Oil prices retreated a bit, as well. As the dollar maintains its gains, light sweet crude fell $2, to $104.
“Wheat looks set for a move to the upside,” writes Money Morning’s Gabriel Andre. Wheat, along with other grains, was the talk of the town back in the first quarter. But in the past six months, wheat futures have been chopped in half, to about $7.50 a bushel.
“The recent decline of the wheat prices is now explained by current economic circumstances. First, the rise of the U.S. dollar is a brake for the non-U.S. importers. The other reason is that several exporting countries have just eased restrictions that they had decided a few months ago, when the food inflation and the alimentary crisis were peaking.”

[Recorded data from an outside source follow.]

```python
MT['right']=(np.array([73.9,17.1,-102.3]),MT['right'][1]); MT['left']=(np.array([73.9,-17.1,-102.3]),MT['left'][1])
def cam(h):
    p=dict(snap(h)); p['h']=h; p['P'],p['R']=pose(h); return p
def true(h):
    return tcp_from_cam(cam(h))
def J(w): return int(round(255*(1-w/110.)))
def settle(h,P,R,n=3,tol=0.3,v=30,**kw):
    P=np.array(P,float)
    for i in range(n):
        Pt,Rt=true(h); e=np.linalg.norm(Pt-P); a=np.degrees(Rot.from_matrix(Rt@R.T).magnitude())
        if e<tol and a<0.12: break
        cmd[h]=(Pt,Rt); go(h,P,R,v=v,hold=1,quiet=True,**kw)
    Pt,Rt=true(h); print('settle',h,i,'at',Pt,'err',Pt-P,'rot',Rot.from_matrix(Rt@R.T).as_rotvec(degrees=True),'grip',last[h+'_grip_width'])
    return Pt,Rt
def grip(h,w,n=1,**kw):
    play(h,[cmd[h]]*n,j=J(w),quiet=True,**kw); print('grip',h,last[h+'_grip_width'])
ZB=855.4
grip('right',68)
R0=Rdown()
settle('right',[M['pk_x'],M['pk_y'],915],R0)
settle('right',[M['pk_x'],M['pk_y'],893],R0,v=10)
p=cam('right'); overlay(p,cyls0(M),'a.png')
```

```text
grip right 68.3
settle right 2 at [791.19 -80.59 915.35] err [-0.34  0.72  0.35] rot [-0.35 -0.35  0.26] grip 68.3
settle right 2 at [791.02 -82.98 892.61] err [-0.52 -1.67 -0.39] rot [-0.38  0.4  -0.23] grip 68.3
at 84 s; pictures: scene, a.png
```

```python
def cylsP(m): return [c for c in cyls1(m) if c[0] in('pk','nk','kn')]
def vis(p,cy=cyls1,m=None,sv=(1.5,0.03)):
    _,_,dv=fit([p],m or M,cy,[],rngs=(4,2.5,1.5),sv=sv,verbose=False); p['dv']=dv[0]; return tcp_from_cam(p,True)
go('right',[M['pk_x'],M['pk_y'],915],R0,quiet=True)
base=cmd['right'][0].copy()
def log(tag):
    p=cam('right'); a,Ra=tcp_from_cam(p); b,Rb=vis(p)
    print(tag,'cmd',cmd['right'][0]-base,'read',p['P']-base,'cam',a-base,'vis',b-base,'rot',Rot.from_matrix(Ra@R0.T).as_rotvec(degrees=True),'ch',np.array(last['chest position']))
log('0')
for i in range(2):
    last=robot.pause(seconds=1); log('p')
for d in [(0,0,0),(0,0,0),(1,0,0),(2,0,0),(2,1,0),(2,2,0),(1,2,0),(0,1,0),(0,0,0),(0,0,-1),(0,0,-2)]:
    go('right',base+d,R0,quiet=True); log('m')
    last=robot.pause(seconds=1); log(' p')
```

But according to Gabriel, all the fundamentals for higher wheat prices are still in place. “Global demand is easily predictable. In the past few years, it has moved between 615-625 million tonnes per year.
“On the offer side, 20% of world production is put on the market, while 80% is domestically consumed. The main producers and exporters are the U.S., Canada, Australia, the EU, the ex-USSR area and Argentina.
“Last year, many farmers in the U.S. changed wheat plants to corn (at this time, producing corn was more profitable, thanks to the biofuels’ rising demand) and the weather conditions were really terrible worldwide (drought in Australia, heavy rains in Europe and Russia, a cold wave in the U.S. and Canada). The correlation between weather and prices on the wheat market is really strong.
“As a result, global stocks decreased massively during the past year. The current level of inventories is the lowest in the last 60 years in the U.S., the lowest in the last 30 years globally!”
“Just have a comment on the state of the silver market, at least in my local market, Victoria, British Columbia,” writes a reader. “I went to cash in on the recent increase of the gold/silver ratio — to trade my gold for silver and then reverse the trade when the ratio (hopefully) drops — at the largest coin dealer in the area. To my surprise, they were sold out of silver — SOLD OUT!
“The dealer said the recent drop in silver had people lining up out the door to buy silver. They said in 30 years of business, they have never sold out of stock. Just from a purely social commentary, I would say the ‘gold rush’ is far from over.
“Alas, I went home still holding my gold — not altogether a bad thing in today’s market conditions.”
“You write that Dan Mudd and Richard Syron,” comments a reader, “were paid $26 million for their ‘work’? at Fannie and Freddie, and stand to get a further $23 million as severance pay/bonus/etc. From one of the average Joes, this is unbelievable, a travesty and a disgrace. In this country, we pay people millions to destroy an institution and then give them a bonus? Arrogance and greed is their business, and that describes all those CEOs of the big investment banks. They destroy their businesses and then want the average Joe to pay for their losses and their golden parachutes. What a wonderful future we have waiting for us and our children. We will be serfs in our own country.”
“Let me see if I understand this,” writes another. “The two CEOs of Fannie and Freddie run their companies right into the ground and force the government to take over their respective companies. The little guy who invests foolishly in these companies by purchasing stock looses everything, while these two incompetent idiots walk away with about $23 million apiece???!!!!! The American people should contact their respective congress people and DEMAND that if the contract specifies that they be paid that much money, that it should at least be in Zimbabwean dollars. Let those bastards have a taste of their own medicine!”
The 5: Heh. It’s $23 million possible bonuses in between the two of them, but we hear you. Those two are the poster children for contractual clauses. Geesh.